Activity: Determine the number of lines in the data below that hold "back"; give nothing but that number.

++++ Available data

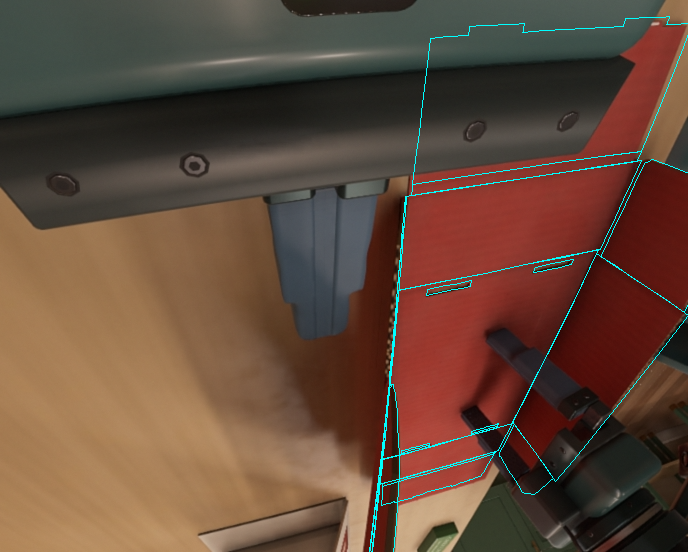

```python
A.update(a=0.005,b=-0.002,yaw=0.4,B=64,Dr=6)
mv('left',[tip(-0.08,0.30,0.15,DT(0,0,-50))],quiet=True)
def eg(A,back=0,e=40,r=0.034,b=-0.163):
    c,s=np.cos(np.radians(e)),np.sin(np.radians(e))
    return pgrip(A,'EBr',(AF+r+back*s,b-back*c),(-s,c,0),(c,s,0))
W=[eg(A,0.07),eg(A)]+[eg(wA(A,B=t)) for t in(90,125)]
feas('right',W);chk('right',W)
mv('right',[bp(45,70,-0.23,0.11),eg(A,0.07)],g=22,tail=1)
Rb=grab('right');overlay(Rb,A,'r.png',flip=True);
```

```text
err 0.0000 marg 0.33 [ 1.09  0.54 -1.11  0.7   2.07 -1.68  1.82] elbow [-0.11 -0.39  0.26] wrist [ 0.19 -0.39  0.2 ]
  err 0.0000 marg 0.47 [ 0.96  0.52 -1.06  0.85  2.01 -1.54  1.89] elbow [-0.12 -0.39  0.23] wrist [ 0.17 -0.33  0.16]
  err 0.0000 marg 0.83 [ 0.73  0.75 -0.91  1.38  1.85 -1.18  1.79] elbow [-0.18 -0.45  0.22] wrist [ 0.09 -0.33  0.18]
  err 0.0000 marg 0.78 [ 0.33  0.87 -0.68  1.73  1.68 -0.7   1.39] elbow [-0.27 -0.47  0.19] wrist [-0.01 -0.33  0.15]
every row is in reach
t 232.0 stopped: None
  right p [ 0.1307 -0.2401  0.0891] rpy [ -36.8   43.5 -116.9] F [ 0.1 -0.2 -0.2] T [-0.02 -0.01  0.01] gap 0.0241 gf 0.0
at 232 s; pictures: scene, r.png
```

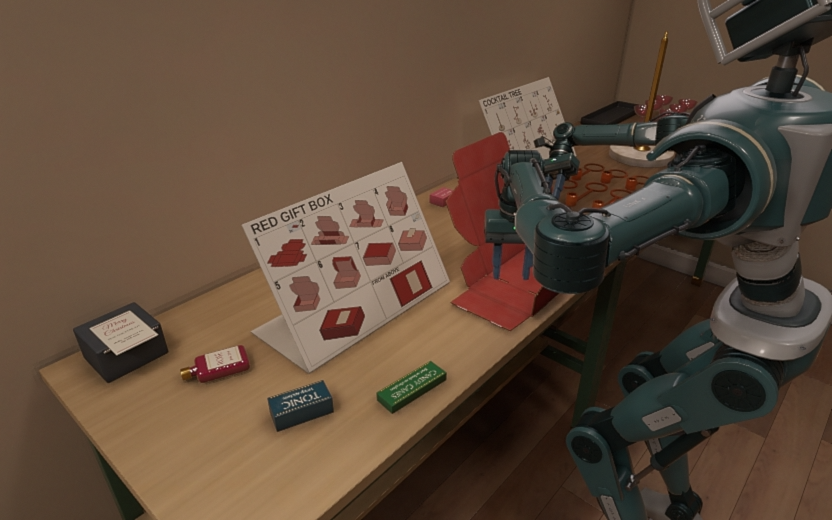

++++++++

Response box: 2